Estou em casa mas não estou à janela nem enrolado em mim,
estou como estaria se disso não tivesse consciência,
sem querer perceber os mistérios da vida
ou decifrar os incontornáveis ângulos do destino
até porque não acredito que haja isso a que chamam de destino.
Sei que lá fora é um dia cinzento
porque o meu escritório tem mais sombras
e porque o silêncio das palavras é mais profundo.
Mudei de posição e de disposição.
Pararei de escrever porque as palavras gritam,
pararei de pensar porque os sentimentos cansam
e eu quero ser sem ser
enquanto o dia for cinzento e real,

quarta-feira, 3 de março de 2010

Se é para dar conselhos não contem comigo,
não tenho certezas suficientes para fazer delas uma bandeira
e reunir à sua volta um grupo de discípulos.
Vivi o que me foi possível,
escolhi os meus caminhos, caí e levantei-me
mas nada disso pode servir de regra ou dogma
e muito menos para aqueles que não são como eu
ou que simplesmente não são eu.
Procurarei ser feliz
mas a felicidade que quero, embora partilhável,
não está num catecismo nem é um código restrito
que impõe fronteiras, proibições e condena as diferenças.
Se é para dar conselhos não contem comigo,
já há demasiados pastores com os seus rebanhos
e se tiver que ser prefiro ser a ovelha negra,
aquele que é filho de deus e do diabo,
Sísifo feliz por não trair a sua condição humana.
Dizem que a vida é sonho porque nos querem dóceis,
incapazes de construir a nossa realidade,
dizem que a morte é inevitável
para que nos habituemos a morrer em vida,
têm leis para tudo e normas e preceitos,
falam em nome da verdade mesmo quando ela é obscura,
recordam-nos continuamente que somos apenas homens
e frágeis e falíveis,
estranhos animais que anseiam pelo rebanho
e usam coleiras no lugar das gravatas.
Acreditar neles é fácil e tem compensações,
acreditar desobriga-nos de pensar e de ter dúvidas.
O pioro é quando não podemos deixar de duvidar
e transformamos as perguntas em armas de inquietação,
o pior é quando em lugar da morte escolhemos a vida
ainda que em construção, ainda que imperfeita
e somos de novo Ulisses a desafiar os deuses.
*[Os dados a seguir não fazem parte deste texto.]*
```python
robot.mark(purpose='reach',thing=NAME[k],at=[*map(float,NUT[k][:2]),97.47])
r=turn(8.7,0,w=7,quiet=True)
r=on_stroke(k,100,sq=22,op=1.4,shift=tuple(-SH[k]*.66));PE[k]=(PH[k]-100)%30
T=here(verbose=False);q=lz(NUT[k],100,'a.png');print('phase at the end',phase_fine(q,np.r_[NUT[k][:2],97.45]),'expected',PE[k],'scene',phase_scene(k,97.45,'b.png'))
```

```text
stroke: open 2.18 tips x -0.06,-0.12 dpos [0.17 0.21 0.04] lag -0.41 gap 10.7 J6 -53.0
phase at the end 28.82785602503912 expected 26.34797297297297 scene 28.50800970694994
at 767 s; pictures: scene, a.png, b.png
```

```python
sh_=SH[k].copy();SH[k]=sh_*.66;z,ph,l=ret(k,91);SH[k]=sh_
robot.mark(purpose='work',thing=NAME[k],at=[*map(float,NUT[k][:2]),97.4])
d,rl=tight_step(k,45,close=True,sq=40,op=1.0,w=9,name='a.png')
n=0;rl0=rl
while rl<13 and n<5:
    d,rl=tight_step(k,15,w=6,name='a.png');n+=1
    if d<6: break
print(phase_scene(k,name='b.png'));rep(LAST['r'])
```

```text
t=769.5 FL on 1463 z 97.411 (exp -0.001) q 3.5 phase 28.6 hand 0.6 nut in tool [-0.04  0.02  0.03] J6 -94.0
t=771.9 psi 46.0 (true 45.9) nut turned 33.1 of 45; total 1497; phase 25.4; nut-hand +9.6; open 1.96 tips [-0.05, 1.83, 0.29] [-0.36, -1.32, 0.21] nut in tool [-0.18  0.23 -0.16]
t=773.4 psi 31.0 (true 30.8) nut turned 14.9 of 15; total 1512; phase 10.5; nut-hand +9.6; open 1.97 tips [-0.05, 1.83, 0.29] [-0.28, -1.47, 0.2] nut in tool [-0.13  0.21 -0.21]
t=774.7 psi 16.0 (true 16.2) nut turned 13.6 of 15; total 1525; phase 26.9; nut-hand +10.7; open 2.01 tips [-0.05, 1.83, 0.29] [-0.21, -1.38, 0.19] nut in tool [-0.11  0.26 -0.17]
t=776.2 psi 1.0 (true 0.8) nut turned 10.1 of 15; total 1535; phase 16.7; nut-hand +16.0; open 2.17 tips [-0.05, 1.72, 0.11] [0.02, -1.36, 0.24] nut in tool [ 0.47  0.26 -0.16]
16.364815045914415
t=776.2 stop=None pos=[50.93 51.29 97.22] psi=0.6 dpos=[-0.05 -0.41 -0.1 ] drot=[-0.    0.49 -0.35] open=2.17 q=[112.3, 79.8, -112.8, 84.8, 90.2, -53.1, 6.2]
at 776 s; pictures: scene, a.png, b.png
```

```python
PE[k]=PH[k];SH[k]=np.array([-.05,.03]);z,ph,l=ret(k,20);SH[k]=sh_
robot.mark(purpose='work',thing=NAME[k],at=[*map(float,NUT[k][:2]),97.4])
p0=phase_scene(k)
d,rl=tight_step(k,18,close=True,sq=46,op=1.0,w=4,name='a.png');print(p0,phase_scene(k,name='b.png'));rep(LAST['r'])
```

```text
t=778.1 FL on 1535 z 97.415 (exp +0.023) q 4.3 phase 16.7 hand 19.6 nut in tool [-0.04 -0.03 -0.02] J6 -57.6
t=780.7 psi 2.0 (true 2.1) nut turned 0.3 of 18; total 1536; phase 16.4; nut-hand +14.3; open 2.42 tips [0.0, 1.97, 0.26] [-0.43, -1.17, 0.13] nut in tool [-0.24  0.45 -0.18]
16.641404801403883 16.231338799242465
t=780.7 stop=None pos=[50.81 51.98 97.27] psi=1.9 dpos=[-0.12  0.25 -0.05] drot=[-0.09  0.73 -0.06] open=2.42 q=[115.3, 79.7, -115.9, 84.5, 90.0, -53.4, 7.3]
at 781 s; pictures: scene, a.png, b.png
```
terça-feira, 2 de março de 2010

Na Inquisição dos dias torturados sou um penitente,
judeu sem fé, homem sem deuses.
Feridas de sangue abrem-se-me na carne
e ouço os risos escarninhos dos espectadores,
daqueles que se limitam a assistir à vida dos outros.
Ainda não aprendi o dom da insensibilidade
e o fogo arde como um sofrimento inapagável,
o fogo é uma coroa de espinhos que me violenta a consciência.
Afundaram a minha nau das descobertas,
queimaram os meus livros e as minhas memórias,
amortalharam-me numa visão do inferno
e usaram-me para publicitar as suas ideias de ódio.
Podem até ser verdadeiras as suas verdades
mas ninguém deveria ter que morrer por elas.
Ouviram-me gritar mas permaneceram imóveis,
fechados nas prisões das suas casas cómodas.
Na Inquisição dos dias insepultos sou um penitente
e sigo os meus passos nesta infinita procissão do desespero.